Shepherd’s Staff In-home Care caregiver Jim shared this story about his client, a Vietnam war veteran:
John, a 70-year-old Vietnam war veteran, has advanced Parkinson’s disease and limited mobility. During our early visits, John showed me his Air Force pictures and told me of his wartime experience. He talked about his exposure to Agent Orange as a crew chief for F4s in Vietnam, and explained that 15 years previously, it had been confirmed that this exposure could cause Parkinsons. At about that time, I had been part of a research team at the Walter Reed Army Institute of Research that had conducted a retrospective study that substantiated that Agent Orange exposure caused early onset of Parkinsons. We were both amazed at the coincidence and began to bond.
When I asked John if he had ever been to the Vietnam Memorial, he said no, because when he returned in 1969, people had called him a baby-killer and spit on him. I told him that I had been part of the anti-war movement, but not part of the extreme fringe. Then I looked him directly in the eye and said, ‘John, I am sorry that happened. Please forgive us for being so crude.’
After several months, John agreed to make the trip to DC. He wore his Air Force Vietnam veteran cap for the first time in years. When we arrived, parking was limited and John said, ‘Jim, it will be a miracle if we find a place to park.’ Just then, a car pulled out about a hundred feet in front of us.

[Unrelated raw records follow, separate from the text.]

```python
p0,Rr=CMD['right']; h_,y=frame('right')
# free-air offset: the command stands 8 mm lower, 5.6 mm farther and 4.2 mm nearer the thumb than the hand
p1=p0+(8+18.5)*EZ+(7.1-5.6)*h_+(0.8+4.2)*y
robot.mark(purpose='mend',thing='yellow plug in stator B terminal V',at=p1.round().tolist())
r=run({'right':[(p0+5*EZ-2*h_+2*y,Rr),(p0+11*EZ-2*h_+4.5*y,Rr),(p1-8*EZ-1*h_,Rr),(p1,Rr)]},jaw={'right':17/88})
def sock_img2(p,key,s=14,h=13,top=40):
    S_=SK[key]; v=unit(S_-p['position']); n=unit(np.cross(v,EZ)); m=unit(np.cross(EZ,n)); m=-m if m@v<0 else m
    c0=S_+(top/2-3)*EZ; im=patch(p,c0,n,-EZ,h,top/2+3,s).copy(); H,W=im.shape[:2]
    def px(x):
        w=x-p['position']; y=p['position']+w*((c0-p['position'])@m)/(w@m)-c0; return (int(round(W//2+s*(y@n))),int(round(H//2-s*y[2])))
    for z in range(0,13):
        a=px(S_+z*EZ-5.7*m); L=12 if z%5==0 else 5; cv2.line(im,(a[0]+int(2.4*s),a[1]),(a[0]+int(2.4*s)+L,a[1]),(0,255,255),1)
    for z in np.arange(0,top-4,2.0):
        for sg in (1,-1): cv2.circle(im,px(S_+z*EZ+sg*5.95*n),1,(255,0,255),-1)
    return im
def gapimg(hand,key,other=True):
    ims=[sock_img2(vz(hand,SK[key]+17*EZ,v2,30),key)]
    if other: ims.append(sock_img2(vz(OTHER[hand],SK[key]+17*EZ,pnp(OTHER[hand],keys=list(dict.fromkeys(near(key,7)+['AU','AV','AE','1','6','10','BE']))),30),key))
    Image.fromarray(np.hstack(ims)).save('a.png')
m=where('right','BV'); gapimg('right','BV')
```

We looked at each other, knowing something special had happened.
As we approached the site, there were many men wearing Vietnam veteran caps who saluted John and said, ‘Thanks, brother.’ John was quiet, observing everything. We went very slowly through the Memorial, pausing occasionally, aware of the power of the moment.
Afterward, we stopped on the walkway beyond and quietly looked back. A woman with two young children approached John, touched his shoulder, and said, ‘Thank you, sir, for serving our country. She returned to her children and spoke to them; they came over and said, ‘Thanks Mister, for serving our country.’ John silently cried.
We made our way back through the long Memorial walkway, stopped at the sculpture depicting the men who served, and then returned silently home. John never spoke directly about the visit, but I knew he was deeply moved. He now wears his Air Force cap on a regular basis. Some time later, I asked him about it. He said it was one of the most moving experiences of his life.